И причины личные: вообще-то у меня в жизни не было никакой бытовой почвы, всегдашней занозой в моей душе было то, что не сохранилось ни одной фотографии отца, как и деда по отцу, рано умершего и не оставившего почти никаких следов в моей детской памяти. О деде по отцу я кое-что знал по рассказам мамы (он с гордостью называл себя человеком “коммерческим”): как сгорело у него мелкое ватное заведение на реке Пра, но, к стыду, даже не знал до последнего времени его отчества – Иванович, только имя – Александр, пока двоюродная моя сестра по отцу Настасья Тихоновна не показала мне составленную ею нашу родословную. И явствует из той родословной, что дед мой был сирота, воспитывался у богатого дяди. И снова для меня темнота, уже полная, полнейший мрак за чертой дедова сиротства. Ужасно!

Но вот совсем недавно получил я из города Кирова от своей другой двоюродной сестры по отцу Евдокии Тихоновны письмо, в котором она в ответ на мою просьбу рассказать, что она знает, что помнит о моем отце и нашей бабушке Марии, сообщила драгоценные для меня подробности.

“Я не могу рассказать всего, что тебя интересует, о бабушке рассказала бы много, а о дяде Пете очень мало. Я хорошо его помню, был он высокий, красивый и очень добрый. Однажды он привез нам полное ведро ягод голубики, я была еще небольшая, и все удивлялись, как можно набрать столько ягод. Его любил наш папа, он тогда часто приезжал к нам, его приезд был праздником для нас.
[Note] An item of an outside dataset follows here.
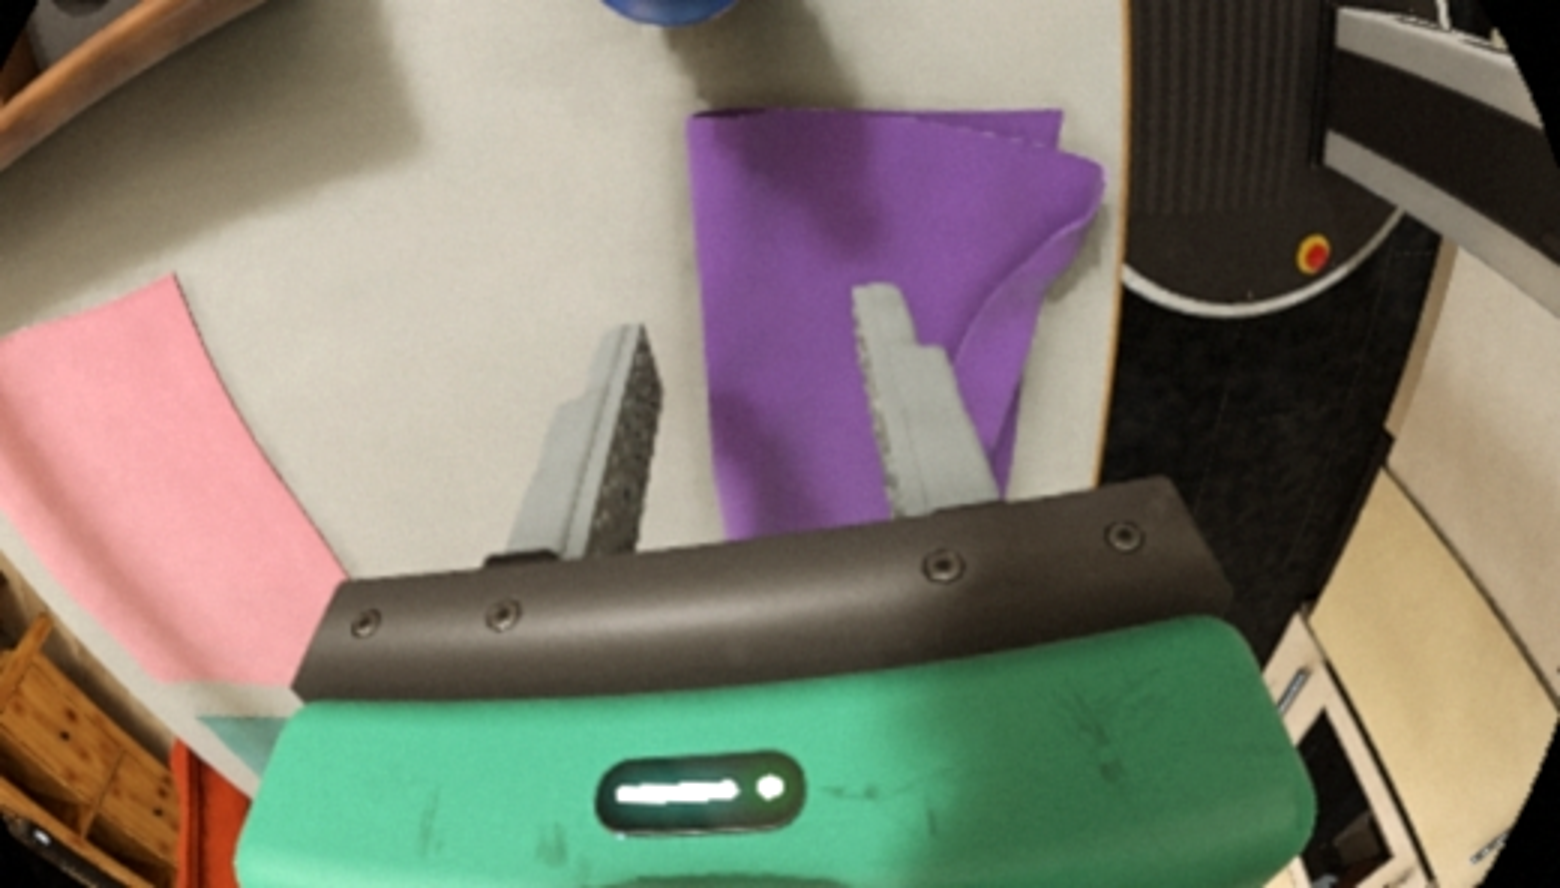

Мне было лет 13—14. Я ходила учиться шить к одной портнихе в Клепики, а жила у бабушки, примерно 3—4 недели, зимой, тебе было годика три, дядя Петя был уже больной, видимо, его парализовало, когда он сидел за обедом, правая рука у него дрожала, и суп из ложки выливался... Помню, бабушка очень плакала, она была уже старенькая”.

И, видимо, чтобы как-то скрасить мое беспамятство об отце, моя добрая сестрица в простоте сердечной (ах, как поздно я узнал ее!) так утешила меня: “Миша, ты пишешь, что у тебя нет фотографии отца, она у тебя есть. Это ты сам, ты очень походишь на дядю Петю, посмотрись в зеркало, увидишь его”. Увы, когда-то, возможно, и могло быть такое чудо. Время, время...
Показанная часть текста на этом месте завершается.